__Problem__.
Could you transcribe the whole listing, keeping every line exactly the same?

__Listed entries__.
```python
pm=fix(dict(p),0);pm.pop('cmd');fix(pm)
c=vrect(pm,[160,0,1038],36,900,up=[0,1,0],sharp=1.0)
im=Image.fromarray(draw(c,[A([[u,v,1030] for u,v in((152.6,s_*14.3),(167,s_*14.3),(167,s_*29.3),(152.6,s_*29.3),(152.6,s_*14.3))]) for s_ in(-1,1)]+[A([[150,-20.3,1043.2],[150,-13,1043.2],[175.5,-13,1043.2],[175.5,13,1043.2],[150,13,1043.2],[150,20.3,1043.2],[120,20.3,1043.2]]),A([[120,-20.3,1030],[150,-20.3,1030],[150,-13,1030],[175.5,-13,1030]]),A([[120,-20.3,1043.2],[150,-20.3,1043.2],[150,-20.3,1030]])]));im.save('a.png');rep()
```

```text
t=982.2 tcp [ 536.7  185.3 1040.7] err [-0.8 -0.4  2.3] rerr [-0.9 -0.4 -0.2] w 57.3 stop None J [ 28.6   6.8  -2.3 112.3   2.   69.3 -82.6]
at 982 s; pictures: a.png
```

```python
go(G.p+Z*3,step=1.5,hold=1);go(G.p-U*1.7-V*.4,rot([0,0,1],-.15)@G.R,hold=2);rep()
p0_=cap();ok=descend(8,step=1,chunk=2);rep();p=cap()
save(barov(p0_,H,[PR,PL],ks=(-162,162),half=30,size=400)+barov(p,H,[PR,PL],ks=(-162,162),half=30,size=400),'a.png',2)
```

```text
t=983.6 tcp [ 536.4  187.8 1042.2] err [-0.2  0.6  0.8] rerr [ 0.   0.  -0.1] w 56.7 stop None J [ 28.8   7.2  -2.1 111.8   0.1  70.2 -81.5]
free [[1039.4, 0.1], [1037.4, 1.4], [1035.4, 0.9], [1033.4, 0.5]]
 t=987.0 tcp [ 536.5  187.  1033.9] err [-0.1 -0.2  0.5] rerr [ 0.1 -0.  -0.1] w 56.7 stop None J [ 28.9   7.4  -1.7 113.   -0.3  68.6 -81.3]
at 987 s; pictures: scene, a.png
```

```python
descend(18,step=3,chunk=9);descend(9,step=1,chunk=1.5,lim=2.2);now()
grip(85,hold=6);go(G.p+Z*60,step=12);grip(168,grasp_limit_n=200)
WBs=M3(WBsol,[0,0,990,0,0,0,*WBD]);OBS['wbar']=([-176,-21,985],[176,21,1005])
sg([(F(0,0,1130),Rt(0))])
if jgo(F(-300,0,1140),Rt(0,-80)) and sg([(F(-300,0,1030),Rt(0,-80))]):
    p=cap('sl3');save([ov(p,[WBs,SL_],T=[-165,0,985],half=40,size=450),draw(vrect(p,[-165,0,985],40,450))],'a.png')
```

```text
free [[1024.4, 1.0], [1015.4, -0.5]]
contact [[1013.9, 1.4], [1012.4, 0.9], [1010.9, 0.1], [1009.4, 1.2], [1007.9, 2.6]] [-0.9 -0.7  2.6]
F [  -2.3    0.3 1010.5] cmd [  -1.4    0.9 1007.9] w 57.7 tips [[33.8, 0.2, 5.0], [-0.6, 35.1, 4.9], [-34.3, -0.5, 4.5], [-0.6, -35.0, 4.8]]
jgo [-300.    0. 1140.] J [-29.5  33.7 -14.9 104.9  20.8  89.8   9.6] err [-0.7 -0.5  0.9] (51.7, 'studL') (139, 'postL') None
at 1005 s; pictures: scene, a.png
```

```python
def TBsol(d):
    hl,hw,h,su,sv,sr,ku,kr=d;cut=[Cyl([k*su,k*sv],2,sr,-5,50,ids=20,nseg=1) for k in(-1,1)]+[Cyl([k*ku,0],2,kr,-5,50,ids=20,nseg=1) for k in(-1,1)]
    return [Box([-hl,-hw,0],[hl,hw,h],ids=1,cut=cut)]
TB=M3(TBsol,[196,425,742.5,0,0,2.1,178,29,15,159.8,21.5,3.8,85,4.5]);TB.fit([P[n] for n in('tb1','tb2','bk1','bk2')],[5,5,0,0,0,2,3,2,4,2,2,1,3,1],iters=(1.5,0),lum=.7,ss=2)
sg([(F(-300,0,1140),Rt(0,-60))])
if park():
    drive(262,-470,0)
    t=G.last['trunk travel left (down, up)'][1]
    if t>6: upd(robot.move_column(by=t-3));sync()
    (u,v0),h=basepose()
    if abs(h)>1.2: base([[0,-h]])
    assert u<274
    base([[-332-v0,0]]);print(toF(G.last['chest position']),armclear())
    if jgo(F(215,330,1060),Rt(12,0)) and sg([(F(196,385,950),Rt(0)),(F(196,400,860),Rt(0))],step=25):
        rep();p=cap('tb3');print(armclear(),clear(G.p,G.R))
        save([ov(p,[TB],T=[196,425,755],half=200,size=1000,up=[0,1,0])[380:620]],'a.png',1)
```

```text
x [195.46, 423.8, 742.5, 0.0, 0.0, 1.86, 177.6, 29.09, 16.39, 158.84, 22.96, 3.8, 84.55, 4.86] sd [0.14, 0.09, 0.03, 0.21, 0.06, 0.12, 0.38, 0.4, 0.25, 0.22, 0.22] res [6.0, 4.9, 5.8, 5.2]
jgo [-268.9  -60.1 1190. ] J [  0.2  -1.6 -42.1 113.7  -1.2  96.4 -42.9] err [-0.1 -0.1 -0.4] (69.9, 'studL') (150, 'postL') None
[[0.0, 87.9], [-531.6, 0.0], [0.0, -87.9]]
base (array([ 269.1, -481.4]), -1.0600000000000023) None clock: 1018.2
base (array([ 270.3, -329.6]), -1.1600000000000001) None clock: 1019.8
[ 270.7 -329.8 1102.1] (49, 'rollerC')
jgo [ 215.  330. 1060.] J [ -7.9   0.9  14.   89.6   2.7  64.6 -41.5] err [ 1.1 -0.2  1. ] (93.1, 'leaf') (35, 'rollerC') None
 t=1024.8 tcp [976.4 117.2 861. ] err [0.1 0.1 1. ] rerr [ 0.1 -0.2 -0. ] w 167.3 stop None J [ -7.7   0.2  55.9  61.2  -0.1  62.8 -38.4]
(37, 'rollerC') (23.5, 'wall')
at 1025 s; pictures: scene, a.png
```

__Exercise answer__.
```python
pm=fix(dict(p),0);pm.pop('cmd');fix(pm)
c=vrect(pm,[160,0,1038],36,900,up=[0,1,0],sharp=1.0)
im=Image.fromarray(draw(c,[A([[u,v,1030] for u,v in((152.6,s_*14.3),(167,s_*14.3),(167,s_*29.3),(152.6,s_*29.3),(152.6,s_*14.3))]) for s_ in(-1,1)]+[A([[150,-20.3,1043.2],[150,-13,1043.2],[175.5,-13,1043.2],[175.5,13,1043.2],[150,13,1043.2],[150,20.3,1043.2],[120,20.3,1043.2]]),A([[120,-20.3,1030],[150,-20.3,1030],[150,-13,1030],[175.5,-13,1030]]),A([[120,-20.3,1043.2],[150,-20.3,1043.2],[150,-20.3,1030]])]));im.save('a.png');rep()
```

```text
t=982.2 tcp [ 536.7  185.3 1040.7] err [-0.8 -0.4  2.3] rerr [-0.9 -0.4 -0.2] w 57.3 stop None J [ 28.6   6.8  -2.3 112.3   2.   69.3 -82.6]
at 982 s; pictures: a.png
```

```python
go(G.p+Z*3,step=1.5,hold=1);go(G.p-U*1.7-V*.4,rot([0,0,1],-.15)@G.R,hold=2);rep()
p0_=cap();ok=descend(8,step=1,chunk=2);rep();p=cap()
save(barov(p0_,H,[PR,PL],ks=(-162,162),half=30,size=400)+barov(p,H,[PR,PL],ks=(-162,162),half=30,size=400),'a.png',2)
```

```text
t=983.6 tcp [ 536.4  187.8 1042.2] err [-0.2  0.6  0.8] rerr [ 0.   0.  -0.1] w 56.7 stop None J [ 28.8   7.2  -2.1 111.8   0.1  70.2 -81.5]
free [[1039.4, 0.1], [1037.4, 1.4], [1035.4, 0.9], [1033.4, 0.5]]
 t=987.0 tcp [ 536.5  187.  1033.9] err [-0.1 -0.2  0.5] rerr [ 0.1 -0.  -0.1] w 56.7 stop None J [ 28.9   7.4  -1.7 113.   -0.3  68.6 -81.3]
at 987 s; pictures: scene, a.png
```

```python
descend(18,step=3,chunk=9);descend(9,step=1,chunk=1.5,lim=2.2);now()
grip(85,hold=6);go(G.p+Z*60,step=12);grip(168,grasp_limit_n=200)
WBs=M3(WBsol,[0,0,990,0,0,0,*WBD]);OBS['wbar']=([-176,-21,985],[176,21,1005])
sg([(F(0,0,1130),Rt(0))])
if jgo(F(-300,0,1140),Rt(0,-80)) and sg([(F(-300,0,1030),Rt(0,-80))]):
    p=cap('sl3');save([ov(p,[WBs,SL_],T=[-165,0,985],half=40,size=450),draw(vrect(p,[-165,0,985],40,450))],'a.png')
```

```text
free [[1024.4, 1.0], [1015.4, -0.5]]
contact [[1013.9, 1.4], [1012.4, 0.9], [1010.9, 0.1], [1009.4, 1.2], [1007.9, 2.6]] [-0.9 -0.7  2.6]
F [  -2.3    0.3 1010.5] cmd [  -1.4    0.9 1007.9] w 57.7 tips [[33.8, 0.2, 5.0], [-0.6, 35.1, 4.9], [-34.3, -0.5, 4.5], [-0.6, -35.0, 4.8]]
jgo [-300.    0. 1140.] J [-29.5  33.7 -14.9 104.9  20.8  89.8   9.6] err [-0.7 -0.5  0.9] (51.7, 'studL') (139, 'postL') None
at 1005 s; pictures: scene, a.png
```

```python
def TBsol(d):
    hl,hw,h,su,sv,sr,ku,kr=d;cut=[Cyl([k*su,k*sv],2,sr,-5,50,ids=20,nseg=1) for k in(-1,1)]+[Cyl([k*ku,0],2,kr,-5,50,ids=20,nseg=1) for k in(-1,1)]
    return [Box([-hl,-hw,0],[hl,hw,h],ids=1,cut=cut)]
TB=M3(TBsol,[196,425,742.5,0,0,2.1,178,29,15,159.8,21.5,3.8,85,4.5]);TB.fit([P[n] for n in('tb1','tb2','bk1','bk2')],[5,5,0,0,0,2,3,2,4,2,2,1,3,1],iters=(1.5,0),lum=.7,ss=2)
sg([(F(-300,0,1140),Rt(0,-60))])
if park():
    drive(262,-470,0)
    t=G.last['trunk travel left (down, up)'][1]
    if t>6: upd(robot.move_column(by=t-3));sync()
    (u,v0),h=basepose()
    if abs(h)>1.2: base([[0,-h]])
    assert u<274
    base([[-332-v0,0]]);print(toF(G.last['chest position']),armclear())
    if jgo(F(215,330,1060),Rt(12,0)) and sg([(F(196,385,950),Rt(0)),(F(196,400,860),Rt(0))],step=25):
        rep();p=cap('tb3');print(armclear(),clear(G.p,G.R))
        save([ov(p,[TB],T=[196,425,755],half=200,size=1000,up=[0,1,0])[380:620]],'a.png',1)
```

```text
x [195.46, 423.8, 742.5, 0.0, 0.0, 1.86, 177.6, 29.09, 16.39, 158.84, 22.96, 3.8, 84.55, 4.86] sd [0.14, 0.09, 0.03, 0.21, 0.06, 0.12, 0.38, 0.4, 0.25, 0.22, 0.22] res [6.0, 4.9, 5.8, 5.2]
jgo [-268.9  -60.1 1190. ] J [  0.2  -1.6 -42.1 113.7  -1.2  96.4 -42.9] err [-0.1 -0.1 -0.4] (69.9, 'studL') (150, 'postL') None
[[0.0, 87.9], [-531.6, 0.0], [0.0, -87.9]]
base (array([ 269.1, -481.4]), -1.0600000000000023) None clock: 1018.2
base (array([ 270.3, -329.6]), -1.1600000000000001) None clock: 1019.8
[ 270.7 -329.8 1102.1] (49, 'rollerC')
jgo [ 215.  330. 1060.] J [ -7.9   0.9  14.   89.6   2.7  64.6 -41.5] err [ 1.1 -0.2  1. ] (93.1, 'leaf') (35, 'rollerC') None
 t=1024.8 tcp [976.4 117.2 861. ] err [0.1 0.1 1. ] rerr [ 0.1 -0.2 -0. ] w 167.3 stop None J [ -7.7   0.2  55.9  61.2  -0.1  62.8 -38.4]
(37, 'rollerC') (23.5, 'wall')
at 1025 s; pictures: scene, a.png
```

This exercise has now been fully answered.